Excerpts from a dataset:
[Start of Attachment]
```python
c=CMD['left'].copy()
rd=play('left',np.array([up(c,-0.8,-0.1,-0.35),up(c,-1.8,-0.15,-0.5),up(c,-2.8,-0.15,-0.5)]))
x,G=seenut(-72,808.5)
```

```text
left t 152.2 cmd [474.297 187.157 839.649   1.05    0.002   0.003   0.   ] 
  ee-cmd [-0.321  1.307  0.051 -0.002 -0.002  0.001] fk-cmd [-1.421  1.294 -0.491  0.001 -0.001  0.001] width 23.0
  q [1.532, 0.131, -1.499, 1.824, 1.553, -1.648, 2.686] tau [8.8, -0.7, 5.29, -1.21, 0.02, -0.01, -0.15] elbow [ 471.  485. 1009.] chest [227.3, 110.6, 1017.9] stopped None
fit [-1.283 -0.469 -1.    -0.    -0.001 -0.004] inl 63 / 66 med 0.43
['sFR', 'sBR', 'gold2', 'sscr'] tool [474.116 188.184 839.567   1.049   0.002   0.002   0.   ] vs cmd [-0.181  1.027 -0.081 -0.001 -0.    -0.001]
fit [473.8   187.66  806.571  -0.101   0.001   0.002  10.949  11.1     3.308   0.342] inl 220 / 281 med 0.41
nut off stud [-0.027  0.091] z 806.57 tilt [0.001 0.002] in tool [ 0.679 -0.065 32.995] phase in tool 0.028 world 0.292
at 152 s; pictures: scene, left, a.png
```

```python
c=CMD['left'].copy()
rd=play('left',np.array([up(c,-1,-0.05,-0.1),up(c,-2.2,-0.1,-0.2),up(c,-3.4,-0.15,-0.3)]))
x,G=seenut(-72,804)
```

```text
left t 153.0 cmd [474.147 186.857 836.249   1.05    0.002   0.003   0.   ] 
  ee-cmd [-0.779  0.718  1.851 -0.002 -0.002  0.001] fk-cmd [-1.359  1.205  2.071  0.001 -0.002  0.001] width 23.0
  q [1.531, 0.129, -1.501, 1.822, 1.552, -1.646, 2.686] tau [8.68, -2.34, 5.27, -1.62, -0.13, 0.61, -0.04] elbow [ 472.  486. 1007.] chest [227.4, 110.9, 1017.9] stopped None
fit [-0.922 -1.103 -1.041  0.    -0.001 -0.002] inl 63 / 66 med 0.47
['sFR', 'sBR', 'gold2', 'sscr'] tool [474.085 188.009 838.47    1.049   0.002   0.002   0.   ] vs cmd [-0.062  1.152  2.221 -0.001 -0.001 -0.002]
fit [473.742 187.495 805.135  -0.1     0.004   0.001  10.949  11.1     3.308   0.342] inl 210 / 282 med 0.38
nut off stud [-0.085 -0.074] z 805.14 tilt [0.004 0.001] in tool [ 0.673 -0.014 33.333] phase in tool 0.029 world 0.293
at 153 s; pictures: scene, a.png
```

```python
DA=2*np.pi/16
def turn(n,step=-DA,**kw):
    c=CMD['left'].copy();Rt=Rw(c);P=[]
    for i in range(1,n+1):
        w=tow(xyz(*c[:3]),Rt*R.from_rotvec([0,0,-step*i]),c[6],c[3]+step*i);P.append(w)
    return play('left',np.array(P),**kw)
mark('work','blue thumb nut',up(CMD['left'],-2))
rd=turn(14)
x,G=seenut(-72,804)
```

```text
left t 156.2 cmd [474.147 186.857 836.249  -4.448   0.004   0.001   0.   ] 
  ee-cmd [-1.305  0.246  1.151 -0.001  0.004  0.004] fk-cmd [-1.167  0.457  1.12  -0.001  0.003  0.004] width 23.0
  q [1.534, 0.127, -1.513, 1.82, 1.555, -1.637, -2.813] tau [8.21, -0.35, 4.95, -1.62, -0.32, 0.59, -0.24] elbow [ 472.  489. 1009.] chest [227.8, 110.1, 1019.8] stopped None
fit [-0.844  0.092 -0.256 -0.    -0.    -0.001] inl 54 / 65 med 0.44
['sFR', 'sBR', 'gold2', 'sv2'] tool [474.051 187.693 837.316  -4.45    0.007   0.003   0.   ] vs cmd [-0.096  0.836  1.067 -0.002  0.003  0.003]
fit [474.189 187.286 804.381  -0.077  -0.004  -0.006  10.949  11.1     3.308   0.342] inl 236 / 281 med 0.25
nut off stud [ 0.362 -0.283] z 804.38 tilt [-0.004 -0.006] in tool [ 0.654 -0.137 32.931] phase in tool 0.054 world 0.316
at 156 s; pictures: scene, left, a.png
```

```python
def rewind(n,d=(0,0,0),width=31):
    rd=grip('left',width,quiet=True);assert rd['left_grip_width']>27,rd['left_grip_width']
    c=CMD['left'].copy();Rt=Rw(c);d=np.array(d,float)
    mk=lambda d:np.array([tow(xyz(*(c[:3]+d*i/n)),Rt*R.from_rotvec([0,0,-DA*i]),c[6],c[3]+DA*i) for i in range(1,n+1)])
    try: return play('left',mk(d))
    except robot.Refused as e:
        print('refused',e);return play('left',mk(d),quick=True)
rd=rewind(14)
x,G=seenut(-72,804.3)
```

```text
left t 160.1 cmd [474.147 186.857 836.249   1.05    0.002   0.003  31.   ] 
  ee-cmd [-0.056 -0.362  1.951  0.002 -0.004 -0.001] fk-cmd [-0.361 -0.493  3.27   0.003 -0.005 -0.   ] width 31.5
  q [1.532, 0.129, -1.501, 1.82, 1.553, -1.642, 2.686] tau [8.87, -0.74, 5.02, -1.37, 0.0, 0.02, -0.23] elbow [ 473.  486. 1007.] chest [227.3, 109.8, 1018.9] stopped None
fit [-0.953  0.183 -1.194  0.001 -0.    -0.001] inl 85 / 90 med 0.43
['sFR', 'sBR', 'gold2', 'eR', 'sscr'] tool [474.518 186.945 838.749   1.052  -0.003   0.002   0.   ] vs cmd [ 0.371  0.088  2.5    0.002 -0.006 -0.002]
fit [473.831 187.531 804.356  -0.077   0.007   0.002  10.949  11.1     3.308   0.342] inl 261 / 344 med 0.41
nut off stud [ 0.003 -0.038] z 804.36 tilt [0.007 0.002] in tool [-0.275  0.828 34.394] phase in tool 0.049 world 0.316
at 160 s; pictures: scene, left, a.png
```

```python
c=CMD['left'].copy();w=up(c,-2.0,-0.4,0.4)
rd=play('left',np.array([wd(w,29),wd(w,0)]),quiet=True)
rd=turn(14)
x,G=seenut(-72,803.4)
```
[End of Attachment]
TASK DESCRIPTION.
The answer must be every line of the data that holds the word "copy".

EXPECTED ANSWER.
c=CMD['left'].copy()
c=CMD['left'].copy()
    c=CMD['left'].copy();Rt=Rw(c);P=[]
    c=CMD['left'].copy();Rt=Rw(c);d=np.array(d,float)
c=CMD['left'].copy();w=up(c,-2.0,-0.4,0.4)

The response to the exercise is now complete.